Foreign Partnerships Demand Offshore Structure
Japan’s JERA acquired 22% of Summit Power International for $330 million during 2019, but the transaction required Singapore’s corporate governance framework. “If SPI were to remain completely within Bangladesh, it wouldn’t have been so easy or straightforward for JERA to obtain their approvals to invest,” Wu Yan Bin explains. Japanese utility regulations favor established regulatory jurisdictions over emerging market exposures.
General Electric’s partnership structure illustrates technology transfer economics. Beyond turbine supply, GE holds 20% equity stakes across multiple Summit projects with 22-year maintenance commitments—risk allocation that domestic financing rarely supports. Manufacturer-operator alignment creates operational efficiencies while sharing long-term performance risks.
Mitsubishi Corporation’s involvement with Summit’s LNG infrastructure followed identical logic. Floating storage and regasification units require specialized technical knowledge and substantial capital commitments that Singapore’s regulatory environment made feasible for Japanese partners.
Due Diligence as Competitive Barrier
International project finance imposes oversight requirements that function as quality controls. “To pay an invoice to a contractor, this has to be certified by the lender’s technical advisor that indeed those milestones have been met before lenders are even willing to disperse funds,” Wu Yan Bin details.
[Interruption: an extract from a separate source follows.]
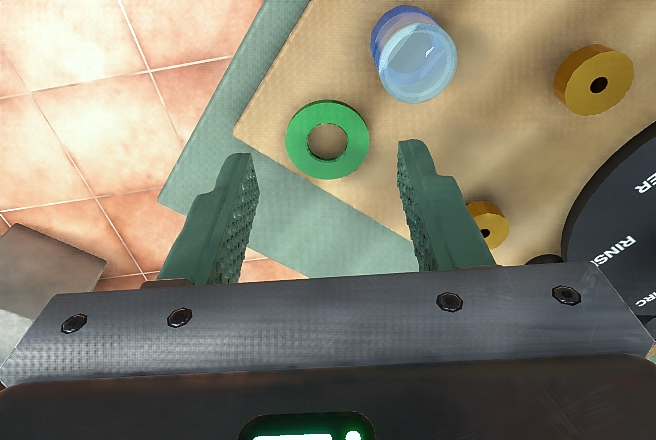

Such mechanisms distinguish Summit Group from domestic competitors operating under less stringent financial supervision.
Dividend distributions follow “cash flow waterfall” structures where debt service and coverage ratios must be satisfied before shareholder returns. Bangladesh Bank approval governs foreign currency remittances, adding regulatory layers that create transparency standards exceeding typical local practices.
Compliance costs appear burdensome but generate credibility premiums with international lenders. Access to lower-cost capital more than compensates for additional oversight expenses—a trade-off that purely domestic competitors cannot evaluate.
Market Transformation Through Capital Efficiency
Bangladesh’s electrification rate increased from 20% during 1997 to near-universal access today. Founder Muhammed Aziz Khan attributes such transformation partly to competitive electricity pricing that made grid expansion economically viable. “We had to move from an agrarian society to an industrial society and electricity is a fundamental requirement for that,” Aziz Khan explains.
Summit’s financing advantage creates sustained market leadership. While competitors using 14% Taka financing face escalating capital costs, US dollar funding provides currency stability and predictable debt service that enables long-term capacity planning.
Ayesha Khan frames the structural challenge: “What Bangladesh has is a lot of opportunities and a lot of growth. But what it lacks is governance and what it lacks is a mature financial market, both of which are very much necessary to do long-term infrastructure projects.” Summit’s Singapore incorporation bridges this gap through regulatory arbitrage.
Capital efficiency optimization remains central to operations. “We need to continuously work on decreasing our weighted average cost of capital. Our aim is to bring our weighted average cost of capital down. That is what makes it possible to provide a low price for electricity,” Khan emphasizes.
Summit Group’s corporate restructuring proved that developing market infrastructure companies could transcend domestic capital constraints via sophisticated jurisdictional planning. Economic benefits—measured by hundreds of millions from foreign investment and sustained tariff competitiveness—validate Aziz Khan’s execution of complex cross-border financial engineering.